光芒托浮着尸身,力道轻柔得宛若托举一片鸿毛,不使尸身有半分磕碰,稳稳托着遗骸离开演武场,送往各自势力的待命区域。
各势力为首的长老面色凝重如铁,眼底藏着一丝难以掩饰的痛色,当即施出灵力,沉稳接手尸身。
他们手腕一翻,储物袋灵光一闪,其内木材、器物等便自掌心显现,随即以灵力将其塑成棺椁。
棺身随即莹润起来,泛着月华般的微光。
长老们小心翼翼将自家殒命弟子的尸身置入其中,指尖拂过弟子冰冷的脸颊时,指腹微微颤抖,动作几不可察地一顿,眼底飞快掠过一丝痛惜与怅惘,随即又被决绝取代。
指尖凝起灵力,迅速将棺椁封缄,反手便收入储物戒中。
待返回宗门,再行好生安葬不迟,然此刻演武场上,却是容不得半分耽搁!
不多时,场下重伤的弟子已能扶着同门的臂膀缓缓站起,虽身形仍虚浮摇晃,气息尚弱,却已能勉强行走。
那些殒命修士的遗骸也尽数移送完毕,演武场上仅余淡淡的紫芒残影,在日光下若隐若现,风一吹便散了几分。
此时,南侧高台上的莫尘再度起身,身姿挺拔如苍松翠柏,月白衣袍在风里竟无半分褶皱。
他目光扫过场中诸人,带着几分不容置喙的威严,袖袍一拂,以灵力加持其声,朗然传开:“场下各宗各派弟子,无论手握旗帜与否,尽数返回自家势力!待筑基期弟子比试结束,再开启练气期第二场比试!”
声浪滚滚如雷,偌大演武场中无一人不曾听闻。
并且周遭席位上的各大势力长老闻言,当即转头对身后招手,示意筑基弟子整肃衣袍。
有人抬手理了理衣襟,指尖将褶皱压得平整。有人紧了紧腰间佩剑,剑穗在掌心绕了半圈。
更有人闭目调息,指尖飞快掐出凝神诀,皆凝神准备登场!
此时!
仍在场上的练气期弟子忽觉周身灵力一松。
原本笼罩场中的隔绝阵法不知何时已悄然撤去,莫尘的话语清晰得宛若在耳畔回响。
众人不敢耽搁,当即各自折返自家势力席位。
然其内大半的人却是垂首敛眉,下颌紧收,脚步沉重得似灌了铅,指尖无意识地攥紧袖摆,指节泛白,眼眶红得似要滴血,却死死咬着下唇不肯落泪。

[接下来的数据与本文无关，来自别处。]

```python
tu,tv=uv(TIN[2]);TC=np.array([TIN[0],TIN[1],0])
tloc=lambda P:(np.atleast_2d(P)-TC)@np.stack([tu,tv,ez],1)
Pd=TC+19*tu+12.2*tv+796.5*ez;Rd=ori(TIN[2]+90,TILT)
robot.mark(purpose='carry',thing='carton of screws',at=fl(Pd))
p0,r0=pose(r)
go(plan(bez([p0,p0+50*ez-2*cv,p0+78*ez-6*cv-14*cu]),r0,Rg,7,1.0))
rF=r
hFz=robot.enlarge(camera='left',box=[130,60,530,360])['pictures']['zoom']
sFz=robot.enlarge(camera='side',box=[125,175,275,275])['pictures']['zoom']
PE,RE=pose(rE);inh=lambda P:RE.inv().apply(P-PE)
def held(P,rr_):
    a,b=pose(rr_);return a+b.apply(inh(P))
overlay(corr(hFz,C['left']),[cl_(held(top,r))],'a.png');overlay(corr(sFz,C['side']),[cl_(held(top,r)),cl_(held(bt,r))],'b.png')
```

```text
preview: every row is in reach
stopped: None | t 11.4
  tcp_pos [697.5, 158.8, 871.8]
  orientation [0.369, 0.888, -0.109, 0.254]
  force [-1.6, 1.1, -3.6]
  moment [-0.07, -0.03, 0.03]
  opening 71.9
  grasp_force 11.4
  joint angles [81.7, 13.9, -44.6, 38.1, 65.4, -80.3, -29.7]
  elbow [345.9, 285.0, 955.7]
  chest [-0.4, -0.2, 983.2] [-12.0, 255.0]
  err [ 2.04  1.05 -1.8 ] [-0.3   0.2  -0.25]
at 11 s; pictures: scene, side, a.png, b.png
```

既有未能夺旗、错失后续资格的失落,更有痛失同门的悲恸。
更有甚者,行至半途猛地捂住脸蹲下身去,单薄的肩头剧烈耸动,泪水从指缝间溢出,混着脸上的尘土淌下,晕开一道道灰痕,压抑的啜泣声细若游丝,却如针般刺入耳膜。
唯有那些夺得旗帜的修士情形略有不同!
五大金丹势力的弟子虽此前遭人围攻,受了不小伤势,却或负手而立,或指尖轻叩腰间佩剑,神色平静如常。
可其余获下一场比试资格者,此刻皆胸膛微微挺起,脚步都添了几分轻快雀跃,眉眼间难掩狂喜,返回本势力时连腰杆都挺直了几分,目光不自觉地扫过旁人,带着隐秘的得意。
只是这般喜色,仅见于半数持旗者。
另有一部分人虽死死攥着旗帜,染血的旗面被捏得皱成一团,指节因用力而泛白,神色却无半分欢愉,反倒比未夺旗者更添了几分沉郁,眉宇间拧成一个深深的川字,连呼吸都带着滞涩的痛意。
望着染血的旗面,喉结不住滚动。
这异样情态,皆有缘由!
盖因这面旗帜,是用同门的性命换来的!
此番夺旗之争,起初各势力皆遣五人入阵,与二百余股势力争夺旗帜!
可如今,当初五名完好入阵的弟子,能全身而退者或仅余一人,或尚存二人,且多半带伤,早已不复初时完好之态!
而其余弟子,有的身受重伤,或为护旗硬生生挡下致命一击而殒命当场,或因抢夺他人旗帜而陨落。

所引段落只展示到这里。